But the Tivel story does not end here; the terror that swallowed him also destroyed the families of those “repressed.” Immediately after Tivel’s arrest, his wife Eva had been fired from her job “for political motives” and now found it impossible to find any work with this notation on her record. Shortly thereafter, she was evicted from her Moscow apartment and, facing destitution on the streets, she and her sickly young son moved into her mother’s crowded flat. But in May of 1937 she and her son were banished from Moscow altogether and exiled to the far-off Omsk province in Siberia. Her mother lost her apartment and was exiled along with her daughter and grandson, apparently for sheltering them.
In October 1937 Eva Tivel was herself arrested in Omsk. After eight months in the Tobol’sk jail, she was sentenced by the NKVD’s Special Board (which had the right to sentence people even if they had committed no crime) to eight years in a labor camp for being a “member of the family of a traitor to the Motherland.” The savage human destruction of the terror did not stop even there. Shortly after Eva’s arrest, the NKVD arrived at her mother’s apartment and took the Tivels’ nine-year-old son to an orphanage. He would not see his mother for nearly two decades.

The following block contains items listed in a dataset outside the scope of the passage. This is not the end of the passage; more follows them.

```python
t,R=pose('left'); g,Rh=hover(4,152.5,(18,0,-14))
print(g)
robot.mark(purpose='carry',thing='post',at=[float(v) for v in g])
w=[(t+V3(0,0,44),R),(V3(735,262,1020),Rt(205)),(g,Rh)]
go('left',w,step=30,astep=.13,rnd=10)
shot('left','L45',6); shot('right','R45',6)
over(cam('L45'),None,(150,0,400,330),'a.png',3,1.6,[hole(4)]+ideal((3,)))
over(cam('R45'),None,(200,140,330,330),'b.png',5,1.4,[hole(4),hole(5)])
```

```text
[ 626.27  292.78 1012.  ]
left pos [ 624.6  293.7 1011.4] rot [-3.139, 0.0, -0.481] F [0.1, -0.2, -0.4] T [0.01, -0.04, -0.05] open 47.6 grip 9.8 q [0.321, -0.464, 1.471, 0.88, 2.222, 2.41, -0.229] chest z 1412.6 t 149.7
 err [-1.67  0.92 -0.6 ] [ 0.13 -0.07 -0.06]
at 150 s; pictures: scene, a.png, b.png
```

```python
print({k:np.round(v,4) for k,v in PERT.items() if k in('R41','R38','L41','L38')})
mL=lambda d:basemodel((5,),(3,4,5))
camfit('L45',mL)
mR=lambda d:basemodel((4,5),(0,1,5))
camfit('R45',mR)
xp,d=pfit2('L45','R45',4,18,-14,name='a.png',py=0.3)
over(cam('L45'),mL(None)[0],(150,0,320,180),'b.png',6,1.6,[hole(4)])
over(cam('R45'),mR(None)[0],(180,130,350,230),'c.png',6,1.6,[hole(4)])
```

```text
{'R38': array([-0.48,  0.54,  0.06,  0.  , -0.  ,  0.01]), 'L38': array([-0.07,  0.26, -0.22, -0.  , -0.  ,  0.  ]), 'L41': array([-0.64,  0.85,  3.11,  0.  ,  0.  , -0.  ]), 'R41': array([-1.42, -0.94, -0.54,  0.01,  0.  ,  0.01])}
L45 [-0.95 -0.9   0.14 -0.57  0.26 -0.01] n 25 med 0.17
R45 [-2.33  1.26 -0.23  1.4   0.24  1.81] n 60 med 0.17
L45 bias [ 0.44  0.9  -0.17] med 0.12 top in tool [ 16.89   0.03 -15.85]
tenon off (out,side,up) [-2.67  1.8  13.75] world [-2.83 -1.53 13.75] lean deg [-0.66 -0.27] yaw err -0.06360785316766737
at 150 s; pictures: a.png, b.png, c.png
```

After completing her eight-year sentence in the camps, Eva, like so many others, received an additional term: eight more years in Siberian exile. She was freed only in 1953, the year of Stalin’s death, when she returned to Moscow. She soon began a campaign to have her husband’s name cleared. Even though Tivel had been dead for sixteen years and Eva was now free, their twenty-five-year-old son still carried a stigma as a “child of an enemy of the people,” which limited his work and educational possibilities. From the beginning of 1955 Eva began to write letters to party authorities seeking posthumous rehabilitation of Alexander Tivel “in order to remove this false conviction from the father of my son.” Her first letter was in January 1955; another followed in March.
Such letters from relatives and survivors were numerous in 1955, and would eventually lead to Nikita Khrushchev’s de-Stalinization campaign, with its mass rehabilitations. But the process began slowly. Eva received no answer until January 1956, when Major Tishchenko, a case worker in the Military Procuracy, informed her that her appeal had not been acted upon. She then demanded an appointment with the procuracy but was told there that “the question of rehabilitating Tivel cannot now be decided because he had been accused in connection with a group of people [evidently Radek] convicted at an open trial in 1937.” Eva now joined the legion of widows, relatives, and former convicts who trudged from office to office in search of justice.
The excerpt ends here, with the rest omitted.